Si, como plantean muchos analistas y evidencia la realidad, una característica de las sociedades democráticas modernas es el debilitamiento de las jerarquías y un crecimiento de la "horizontalidad", resulta casi irremediable que el escepticismo sobre las autoridades y sus decisiones se convierta en fenómeno permanente.
Si la gente se siente más "igual" que sus gobernantes y dirigentes y si a menudo tiene tanta o mayor información que ellos, tenderá a asentir menos y a dudar más.

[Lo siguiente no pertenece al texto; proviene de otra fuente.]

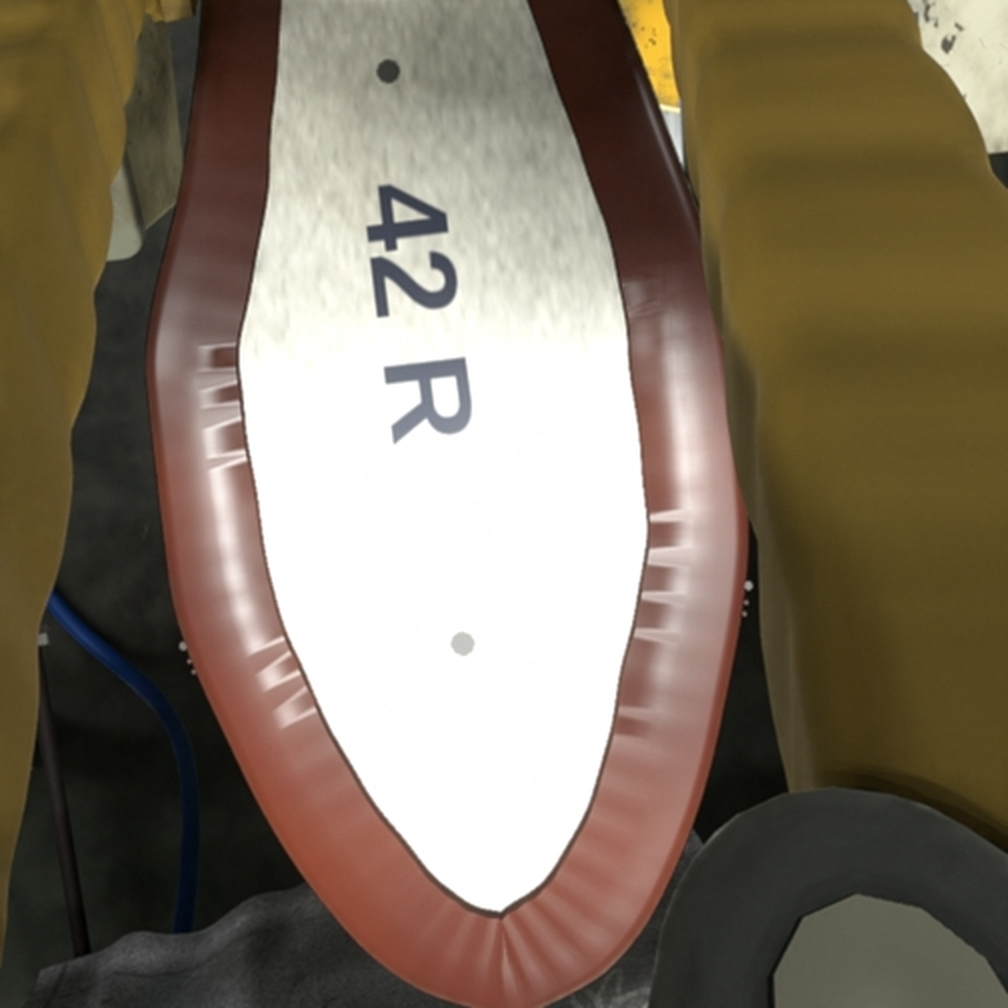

El extremo de esta actitud puede ser un cinismo destructivo. Pero su práctica más razonable conduce a algo distinto: que los ciudadanos requieran -y exijan- mayores y mejores explicaciones sobre las decisiones y conductas públicas... y hasta privadas.
Se trata, ni más ni menos, que de esperar una práctica cotidiana del siempre bien ponderado, pero poco aplicado, rendimiento de cuentas.
Fue esto último lo que faltó, precisamente, alrededor de la renuncia del ministro y viceministros de Hacienda por un supuesto cansancio colectivo. El presidente Miguel Ángel Rodríguez podrá insistir hasta el infinito en su derecho a que se le crea. Pero difícilmente obtendrá resultados frente a ciudadanos escépticos que necesitan razones verosímiles para convencerse, no argumentos de autoridad o entrega incondicional de la confianza.
Por supuesto que la oposición hizo un uso político de la coyuntura, pero su aparición solo se explica por el choque entre las expectativas de la gente informada y los argumentos insuficientes que se les dieron.
Si los gobernantes no lo entienden, seguro volverá a ocurrir.